Se le conoció como un periodista de excelencia que dominaba las técnicas del reportaje, el testimonio, la entrevista, y lo hacía a tal extremo que él mismo llegó a declarar alguna vez que el periodismo se le había convertido en su carpintería literaria; fue un buen guionista de cine, sus películas marcan una extraordinaria incursión de su sentido literario dentro de la filmografía latinoamericana; fue asimismo un parrandero imaginario, amante de la buena comida y del mejor vino y un observador insistente de la fogosidad femenina en el contexto colombiano, cubano y mexicano; fue en sus despropósitos un político fallido que se dejó arrastrar por la fascinación del poder, principalmente de su amigo Fidel Castro.
En fin, supongo que, como todo ser humano, vino a ser una persona agridulce a veces, jocoso en otras, pero siempre, por encima de todo se destacó como un amante sin reproches de la sencillez y de la imaginación literaria.
Si en lo personal algo hermoso recuerdo de García Márquez, fue la vez que lo llevé a la empresa de grabaciones EGREM, cuando yo trabajaba en el Centro de Investigaciones Literarias de la Casa de las Américas, en Cuba, y él había ido a La Habana en relación con el Premio Literario de esa institución cultural.

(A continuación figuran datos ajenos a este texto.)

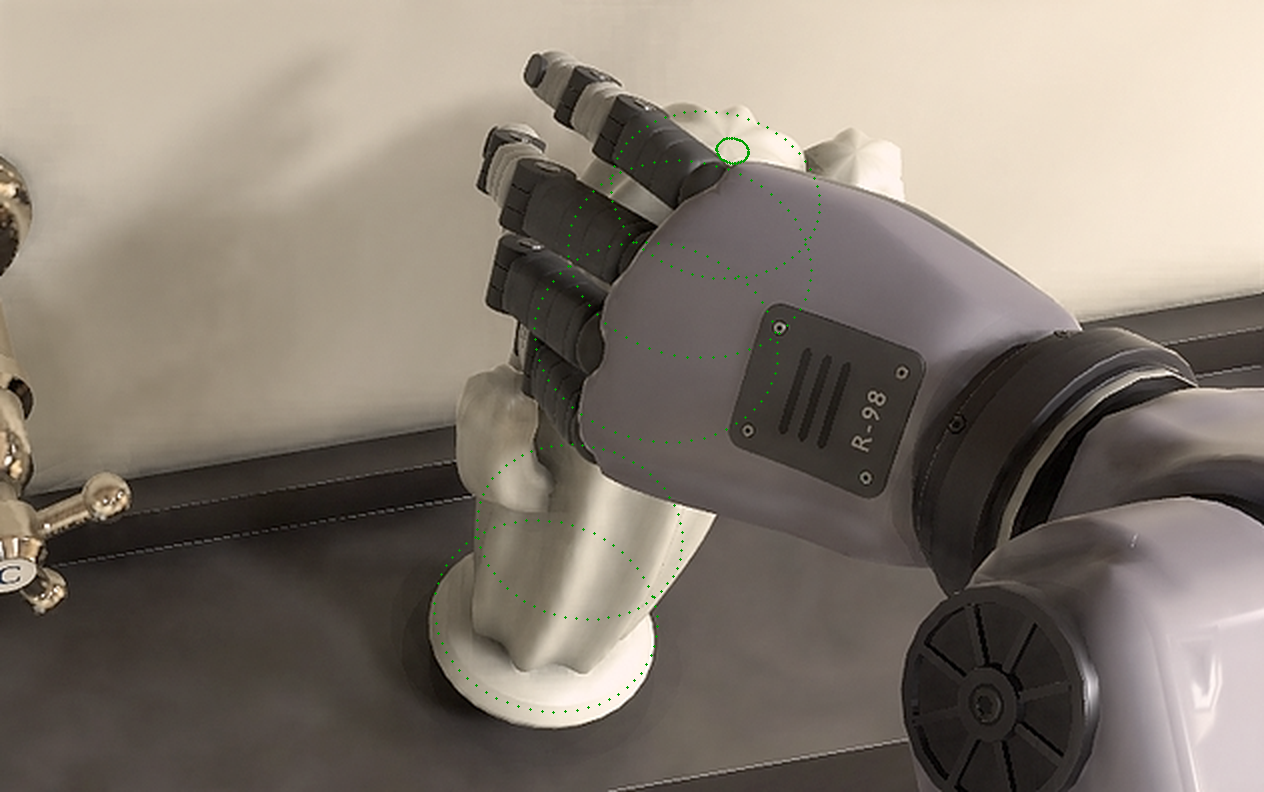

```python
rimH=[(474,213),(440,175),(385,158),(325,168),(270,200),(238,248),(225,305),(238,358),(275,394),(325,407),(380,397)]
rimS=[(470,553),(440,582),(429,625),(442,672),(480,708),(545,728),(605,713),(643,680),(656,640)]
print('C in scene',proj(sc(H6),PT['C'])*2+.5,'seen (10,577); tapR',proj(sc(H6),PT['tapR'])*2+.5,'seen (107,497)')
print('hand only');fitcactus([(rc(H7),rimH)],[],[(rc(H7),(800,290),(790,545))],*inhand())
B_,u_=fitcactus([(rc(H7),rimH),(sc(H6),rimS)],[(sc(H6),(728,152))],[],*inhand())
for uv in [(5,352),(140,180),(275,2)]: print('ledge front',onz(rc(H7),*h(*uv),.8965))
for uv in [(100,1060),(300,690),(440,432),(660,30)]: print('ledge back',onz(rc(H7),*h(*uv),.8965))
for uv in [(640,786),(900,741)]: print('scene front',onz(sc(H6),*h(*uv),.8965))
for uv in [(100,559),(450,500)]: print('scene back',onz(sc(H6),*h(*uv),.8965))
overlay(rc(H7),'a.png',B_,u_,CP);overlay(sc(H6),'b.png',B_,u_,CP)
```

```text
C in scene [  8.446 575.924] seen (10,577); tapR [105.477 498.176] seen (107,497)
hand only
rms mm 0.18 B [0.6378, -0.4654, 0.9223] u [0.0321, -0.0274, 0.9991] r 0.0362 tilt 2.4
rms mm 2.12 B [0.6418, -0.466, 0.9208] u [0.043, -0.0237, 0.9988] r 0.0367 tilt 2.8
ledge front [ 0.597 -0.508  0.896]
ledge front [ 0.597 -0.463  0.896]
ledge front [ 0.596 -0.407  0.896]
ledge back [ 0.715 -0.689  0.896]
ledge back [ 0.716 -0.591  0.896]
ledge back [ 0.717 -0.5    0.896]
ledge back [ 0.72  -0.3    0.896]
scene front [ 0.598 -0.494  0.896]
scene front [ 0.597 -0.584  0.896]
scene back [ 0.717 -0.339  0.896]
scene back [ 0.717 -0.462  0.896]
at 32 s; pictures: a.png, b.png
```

Ese día lo fui a recoger al hotel y en el auto me trató con cordialidad, y siempre hablaba de algo que concernía a los cubanos, me decía también que nosotros, los isleños, éramos caribeños a más no poder, y que de alguna manera andábamos por allá también, por esos predios casi míticos de Aracataca.
Al llegar a la empresa de grabaciones le llevé directamente a la sala de grabación, le di unas brevísimas explicaciones de cómo tenía que hacer para grabar algunos fragmentos de uno de sus libros; me escuchó con atención. Y de esa manera me fui tranquilo para la cabina donde se encontraba el técnico.
Llevábamos alrededor de una hora en la que él leía, tomaba agua y leía, y de pronto el técnico saltó y me dijo algo así como: “¡Oh, Dios mío, está máquina se atoró y no ha grabado nada!”.
Y yo, por supuesto, me puse tan frío como el hielo que conoció Aureliano Buendía.
No me quedó otra alternativa que interrumpir al escritor desde la cabina y me le acerqué como si me fuera a colocar frente al mismo pelotón que iba a fusilar al legendario coronel Buendía.
Enotonces, García Márquez sacó su cabeza de entre los papeles y me dijo con una sencillez lapidaria: “Ya sé lo que pasó, ni me digas, que la máquina no grabó y que todo lo que he leído ha sido como una preparación para la lectura que volveré a repetir”.
Y yo, totalmente, frustrado, al tiempo de asombrado, le pregunté:
“Pero ¿cómo usted lo supo?”. “Pues nada, amigo”, me dijo con una sonrisa amuecada: “Yo conozco a los cubanos y con ustedes casi siempre pasan estas cosas”… Acto seguido, tomó agua, y me sugirió: “Dile al técnico que ahora sí no falle, eh”, y se dispuso —como un escolar aplicado— a leer nuevamente lo que iba a salir grabado para uno de los discos del Archivo de la Palabra, de la Casa de las Américas.